Après le débordement de policiers qui avaient débarqué à la maison familiale en ruine, et surtout après que Sherlock avait comblé toutes ses attentes, Eurus avait accepté de se laisser enfermer sans aucun souci, à une seule condition : que Sherlock vienne la voir. Ce qu'il faisait. Tous les mois, selon la même routine, et il retrouvait en elle la familiarité qu'il avait perdue par ailleurs. Elle le comprenait, comme personne.
Mycroft venait, aussi, mais elle ne lui accordait pas un regard. Il était le bourreau, celui qui l'avait faite passer pour morte, l'avait enfermée. Sieger et Violet avaient eu des disputes d'une violence inouïe avec leur fils aîné à propos de leur benjamine, qu'ils avaient crue disparue à jamais. Sherlock n'en avait rien eu à faire. Il ignorait avoir une sœur, il n'en avait cure qu'on l'ait crue morte durant un temps.
Depuis peu, Sherlock avait le droit d'entrer dans sa cellule, sous bonne garde. Au début, il devait se contenter de rester derrière la vitre, mais Eurus avait promis de se tenir sage, et tant que son frère jouait avec elle et répondait à ses attentes, elle ne tentait jamais de lui faire du mal.
Alors il entrait, et elle sautillait vers lui, joyeuse, heureuse, et elle lui soumettait les devinettes et les énigmes qu'elle avait préparées depuis sa dernière visite.
– Tu es lent Sherlock ! s'esclaffa-t-elle. C'est la plus facile pourtant !
Il n'avait jamais connu de difficultés pour comprendre le monde et résoudre tous les mystères sur sa route, mais Eurus le surpassait. Son ego s'en était remis. Elle le surpassait peut-être, mais elle était enfermée. Même si Mycroft semblait envisager de l'utiliser pour faire Dieu savait quoi en rapport avec son boulot, chacun de ses gestes étaient sous surveillance. Sherlock préférait nettement être libre de ses mouvements.
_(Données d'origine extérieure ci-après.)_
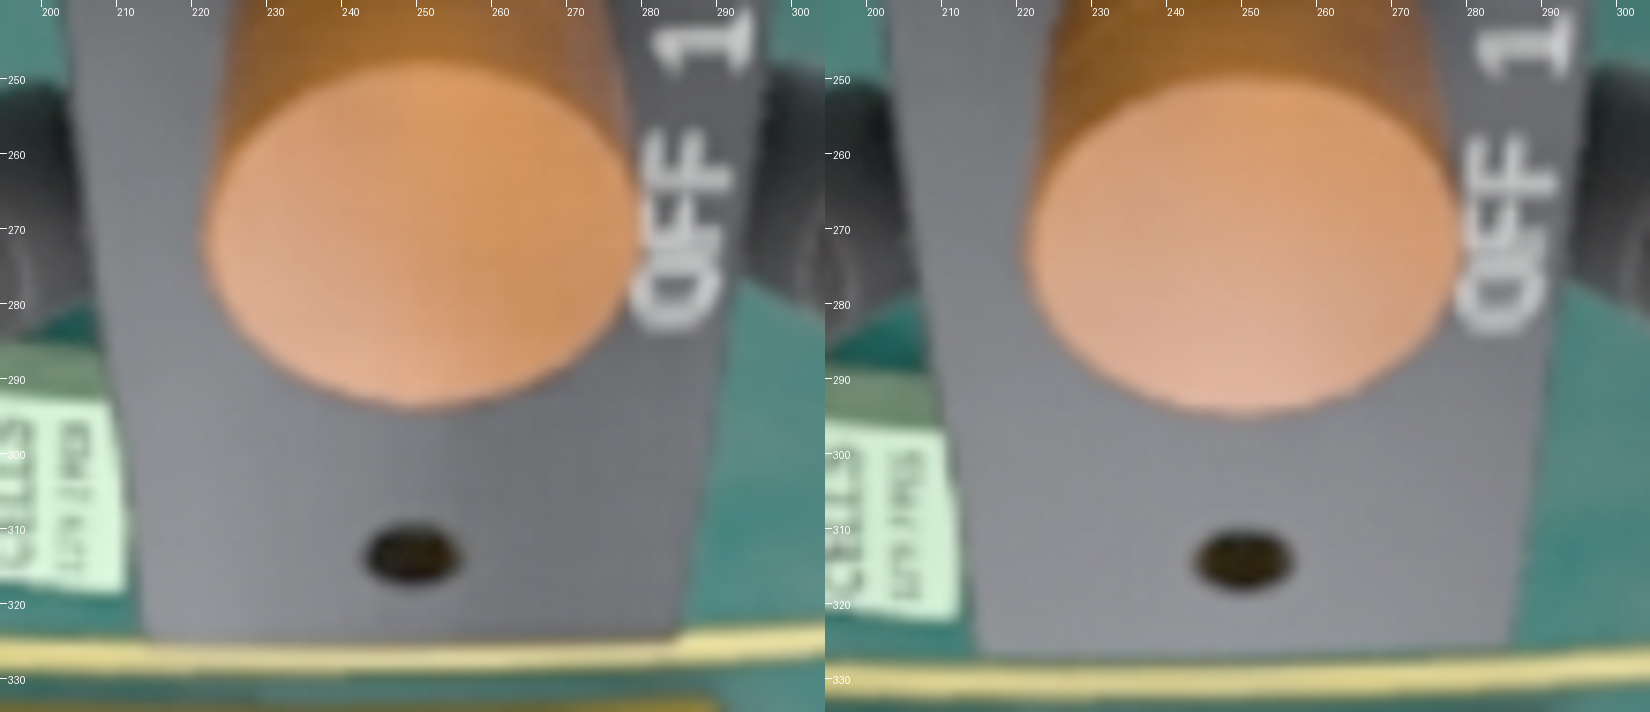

Durant tout le temps où Sherlock jouait avec Eurus, Mycroft restait là. De l'autre côté de la vitre. Il les observait. Au début, Sherlock avait pensé qu'il les surveillait (précaution inutile vu les multiples caméras de la pièce) mais il n'en était rien. Il attendait simplement le jour où Eurus daignerait se souvenir qu'elle avait un deuxième frère. Ce n'était jamais arrivé.
Parfois, ses parents étaient là aussi. Elle ne leur avait jamais adressé la parole, pas un mot. Ils étaient insignifiants pour elle. Alors, incapables d'avoir un lien avec leur fille de dix-huit ans, ils se contentaient de regarder leurs deux derniers enfants jouer du violon ensemble.
– J'ai eu des nouvelles de John Watson, récemment.
Sherlock darda un regard furieux sur son frère. Il profitait de l'hélicoptère du retour, dont Sherlock ne pouvait évidemment pas fuir à loisir, pour engager une conversation qu'il ne voulait pas avoir.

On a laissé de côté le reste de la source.